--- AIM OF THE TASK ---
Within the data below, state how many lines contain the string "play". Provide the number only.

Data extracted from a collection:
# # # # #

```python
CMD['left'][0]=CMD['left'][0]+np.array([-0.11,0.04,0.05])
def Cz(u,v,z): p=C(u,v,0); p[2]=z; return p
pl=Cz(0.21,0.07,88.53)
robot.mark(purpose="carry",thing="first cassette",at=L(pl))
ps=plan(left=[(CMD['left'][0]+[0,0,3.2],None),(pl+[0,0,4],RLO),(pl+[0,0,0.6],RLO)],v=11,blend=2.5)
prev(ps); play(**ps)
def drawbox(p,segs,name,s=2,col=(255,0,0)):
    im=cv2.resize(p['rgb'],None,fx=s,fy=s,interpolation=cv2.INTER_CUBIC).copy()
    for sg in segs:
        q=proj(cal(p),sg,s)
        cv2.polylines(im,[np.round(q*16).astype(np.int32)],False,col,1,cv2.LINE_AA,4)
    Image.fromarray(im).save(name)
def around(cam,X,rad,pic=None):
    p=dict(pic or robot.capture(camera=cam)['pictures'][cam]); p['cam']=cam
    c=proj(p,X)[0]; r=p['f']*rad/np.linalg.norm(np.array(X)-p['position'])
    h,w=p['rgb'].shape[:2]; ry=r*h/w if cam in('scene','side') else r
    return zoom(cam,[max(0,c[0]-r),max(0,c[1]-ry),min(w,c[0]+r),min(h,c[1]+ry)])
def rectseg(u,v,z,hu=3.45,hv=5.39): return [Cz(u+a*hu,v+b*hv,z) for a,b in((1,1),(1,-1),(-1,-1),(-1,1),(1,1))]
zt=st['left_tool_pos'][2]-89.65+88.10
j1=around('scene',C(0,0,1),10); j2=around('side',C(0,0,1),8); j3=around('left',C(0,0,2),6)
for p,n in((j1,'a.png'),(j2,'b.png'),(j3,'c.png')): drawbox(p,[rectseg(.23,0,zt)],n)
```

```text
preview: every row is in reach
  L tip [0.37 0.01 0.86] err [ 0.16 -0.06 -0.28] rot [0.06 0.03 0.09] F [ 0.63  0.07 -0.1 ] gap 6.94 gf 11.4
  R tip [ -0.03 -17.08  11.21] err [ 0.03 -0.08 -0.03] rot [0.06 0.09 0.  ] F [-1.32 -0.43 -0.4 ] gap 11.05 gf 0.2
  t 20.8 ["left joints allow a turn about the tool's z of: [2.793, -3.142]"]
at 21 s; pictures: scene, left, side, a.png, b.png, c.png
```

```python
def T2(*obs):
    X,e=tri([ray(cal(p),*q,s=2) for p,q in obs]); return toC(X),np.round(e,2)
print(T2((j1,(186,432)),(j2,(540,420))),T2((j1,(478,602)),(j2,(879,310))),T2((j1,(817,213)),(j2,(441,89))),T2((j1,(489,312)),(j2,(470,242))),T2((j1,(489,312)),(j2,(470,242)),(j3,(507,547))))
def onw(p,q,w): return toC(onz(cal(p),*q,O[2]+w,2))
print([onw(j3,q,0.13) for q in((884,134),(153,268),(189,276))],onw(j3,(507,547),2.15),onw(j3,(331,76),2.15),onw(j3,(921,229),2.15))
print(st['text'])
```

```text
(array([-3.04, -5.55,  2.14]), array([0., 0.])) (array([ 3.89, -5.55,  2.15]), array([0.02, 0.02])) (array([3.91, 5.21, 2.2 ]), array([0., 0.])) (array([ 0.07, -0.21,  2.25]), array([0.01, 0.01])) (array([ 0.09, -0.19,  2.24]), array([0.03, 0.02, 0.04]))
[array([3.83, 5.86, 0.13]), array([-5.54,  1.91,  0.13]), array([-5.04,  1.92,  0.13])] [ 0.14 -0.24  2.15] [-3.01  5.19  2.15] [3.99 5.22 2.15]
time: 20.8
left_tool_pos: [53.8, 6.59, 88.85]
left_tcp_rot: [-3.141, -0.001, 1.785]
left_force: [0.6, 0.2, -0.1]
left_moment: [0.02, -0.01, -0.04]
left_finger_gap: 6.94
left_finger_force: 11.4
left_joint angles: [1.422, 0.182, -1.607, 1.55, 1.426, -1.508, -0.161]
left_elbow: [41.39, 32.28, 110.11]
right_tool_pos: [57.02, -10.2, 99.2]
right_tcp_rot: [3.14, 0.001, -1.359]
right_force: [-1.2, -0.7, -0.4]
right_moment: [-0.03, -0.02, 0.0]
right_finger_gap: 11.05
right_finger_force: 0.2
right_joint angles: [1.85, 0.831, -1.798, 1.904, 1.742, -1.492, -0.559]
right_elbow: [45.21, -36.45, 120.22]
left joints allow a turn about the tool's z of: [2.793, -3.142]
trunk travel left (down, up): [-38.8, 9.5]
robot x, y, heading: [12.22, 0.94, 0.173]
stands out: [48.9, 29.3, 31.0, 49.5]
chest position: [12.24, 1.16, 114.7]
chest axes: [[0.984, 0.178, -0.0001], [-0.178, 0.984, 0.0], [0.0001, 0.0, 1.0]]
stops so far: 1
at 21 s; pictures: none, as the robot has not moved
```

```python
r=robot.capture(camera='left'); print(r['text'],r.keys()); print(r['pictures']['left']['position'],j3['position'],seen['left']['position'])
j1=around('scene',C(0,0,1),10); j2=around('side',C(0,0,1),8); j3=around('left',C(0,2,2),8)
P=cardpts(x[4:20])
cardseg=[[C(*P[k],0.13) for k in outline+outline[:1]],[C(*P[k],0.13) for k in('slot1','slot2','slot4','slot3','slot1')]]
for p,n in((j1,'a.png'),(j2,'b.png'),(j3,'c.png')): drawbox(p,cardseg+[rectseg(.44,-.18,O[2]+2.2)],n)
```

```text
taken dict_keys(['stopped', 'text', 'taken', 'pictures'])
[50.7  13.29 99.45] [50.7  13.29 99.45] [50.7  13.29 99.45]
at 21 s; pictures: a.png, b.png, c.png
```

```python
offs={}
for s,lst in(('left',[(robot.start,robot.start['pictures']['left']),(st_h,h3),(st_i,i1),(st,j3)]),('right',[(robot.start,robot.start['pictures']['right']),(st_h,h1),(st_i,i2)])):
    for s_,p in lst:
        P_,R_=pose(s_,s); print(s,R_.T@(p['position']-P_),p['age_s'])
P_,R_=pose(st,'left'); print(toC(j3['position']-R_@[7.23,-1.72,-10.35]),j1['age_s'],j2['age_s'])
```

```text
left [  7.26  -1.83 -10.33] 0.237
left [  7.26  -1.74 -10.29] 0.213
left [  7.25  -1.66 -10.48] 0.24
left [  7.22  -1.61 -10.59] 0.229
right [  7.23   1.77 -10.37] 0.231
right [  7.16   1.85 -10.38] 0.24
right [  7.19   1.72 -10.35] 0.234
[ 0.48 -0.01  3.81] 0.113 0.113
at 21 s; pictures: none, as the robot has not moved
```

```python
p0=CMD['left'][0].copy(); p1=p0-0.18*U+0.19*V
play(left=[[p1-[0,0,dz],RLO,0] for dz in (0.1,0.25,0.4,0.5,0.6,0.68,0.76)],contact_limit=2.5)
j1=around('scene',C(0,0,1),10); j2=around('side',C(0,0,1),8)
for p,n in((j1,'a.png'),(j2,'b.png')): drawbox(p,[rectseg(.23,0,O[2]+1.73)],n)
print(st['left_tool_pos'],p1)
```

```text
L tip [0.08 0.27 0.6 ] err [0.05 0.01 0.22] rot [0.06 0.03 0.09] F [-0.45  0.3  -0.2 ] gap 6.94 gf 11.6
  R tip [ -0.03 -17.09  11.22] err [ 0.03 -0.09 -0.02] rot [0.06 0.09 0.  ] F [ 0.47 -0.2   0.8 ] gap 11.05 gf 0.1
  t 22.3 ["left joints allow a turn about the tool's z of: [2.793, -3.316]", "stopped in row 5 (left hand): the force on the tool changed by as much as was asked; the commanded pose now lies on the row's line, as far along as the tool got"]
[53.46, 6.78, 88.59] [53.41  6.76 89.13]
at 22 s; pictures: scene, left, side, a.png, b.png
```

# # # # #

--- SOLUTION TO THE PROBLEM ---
2